Not to be, not to say, oh, I'm cheating. Okay. But rather to say, you know, we're making use of these agents and we're going to get a lot more information.

Now, of course, I'm always cautious never to go uploading proprietary information and this often includes even just the innocence of a particular prompt know, because it might, you know, some organizations are very concerned, if you like coming back to that tariff question, that I might engage in that dialogue a little bit and I might give away certain facts about a particular organization.

Now, how do I know if the agent is leaking that information? Again, we don't know yet. So I would be fairly cautious about that.

But there are a lot of places where again, you know, even the private LLMs do have a good sense of what's a use case, what's a user story, what's a data model. And so being able to say I've gone out and used generative AI to produce this first cut of a data model, you know.
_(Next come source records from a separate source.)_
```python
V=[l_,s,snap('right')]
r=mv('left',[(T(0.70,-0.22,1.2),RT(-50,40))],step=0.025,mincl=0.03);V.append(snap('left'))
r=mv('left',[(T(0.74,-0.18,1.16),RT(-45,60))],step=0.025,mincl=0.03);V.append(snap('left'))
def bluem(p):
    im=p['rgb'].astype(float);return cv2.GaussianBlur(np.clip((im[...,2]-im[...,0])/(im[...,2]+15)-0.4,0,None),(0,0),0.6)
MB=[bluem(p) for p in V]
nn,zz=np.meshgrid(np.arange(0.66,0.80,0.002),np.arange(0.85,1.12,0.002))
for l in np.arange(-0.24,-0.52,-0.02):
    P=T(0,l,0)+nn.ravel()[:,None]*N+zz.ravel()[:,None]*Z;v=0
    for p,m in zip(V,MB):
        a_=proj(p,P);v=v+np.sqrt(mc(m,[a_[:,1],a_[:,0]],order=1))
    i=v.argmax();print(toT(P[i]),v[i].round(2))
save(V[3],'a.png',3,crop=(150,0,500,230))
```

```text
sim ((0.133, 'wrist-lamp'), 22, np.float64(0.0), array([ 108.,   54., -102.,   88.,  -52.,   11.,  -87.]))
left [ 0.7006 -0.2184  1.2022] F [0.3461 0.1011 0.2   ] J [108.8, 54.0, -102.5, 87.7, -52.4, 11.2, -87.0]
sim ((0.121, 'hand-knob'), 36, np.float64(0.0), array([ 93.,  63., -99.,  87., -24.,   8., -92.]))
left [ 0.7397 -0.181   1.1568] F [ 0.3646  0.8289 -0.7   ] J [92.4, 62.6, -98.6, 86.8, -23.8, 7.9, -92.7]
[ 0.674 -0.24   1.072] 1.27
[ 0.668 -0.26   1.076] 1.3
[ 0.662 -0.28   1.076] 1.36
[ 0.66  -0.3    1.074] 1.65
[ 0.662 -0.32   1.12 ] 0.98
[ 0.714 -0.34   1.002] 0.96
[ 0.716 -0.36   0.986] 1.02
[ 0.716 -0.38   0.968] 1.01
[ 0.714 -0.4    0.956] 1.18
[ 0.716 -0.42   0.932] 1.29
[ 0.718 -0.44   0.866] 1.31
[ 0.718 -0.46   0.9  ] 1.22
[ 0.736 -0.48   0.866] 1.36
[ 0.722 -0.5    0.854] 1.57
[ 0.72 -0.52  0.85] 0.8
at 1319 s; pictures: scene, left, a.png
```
You know, I think it's worth saying it's just because it's like any other tool. Right? Yeah. And the transparency, I'm sure, goes a long way just between the parties involved. Okay, we will squeeze in one more question because we have a minute and this one is from Erica.

And the question is, do you think the free AI agents are still as good as the paid ones? Again, depends on, if you ask me, are they as good for learning and getting started? Oh yeah, they're just fine.

You will hit a point where either you're going to want more compute, in other words, you're going to want to be able to do more work, you're going to want more depth, you're going to want more features, but you can start with the free things and build up from there. Sounds good, Sounds good.

Well, that is all our time for today. This was such a great topic to cover and thank you so much, Mark for leading this outstanding session and such an intriguing topic.

We appreciate your time and your insights and how AI can help support professionals in their daily work and going forward. Thank you to our attendees for being here today.

We will send a follow-up email with access to the slides today plus some other additional information from Softed.

So thank you again for joining us. I see tons of emoji reactions, so everyone feels the same way for a wonderful session.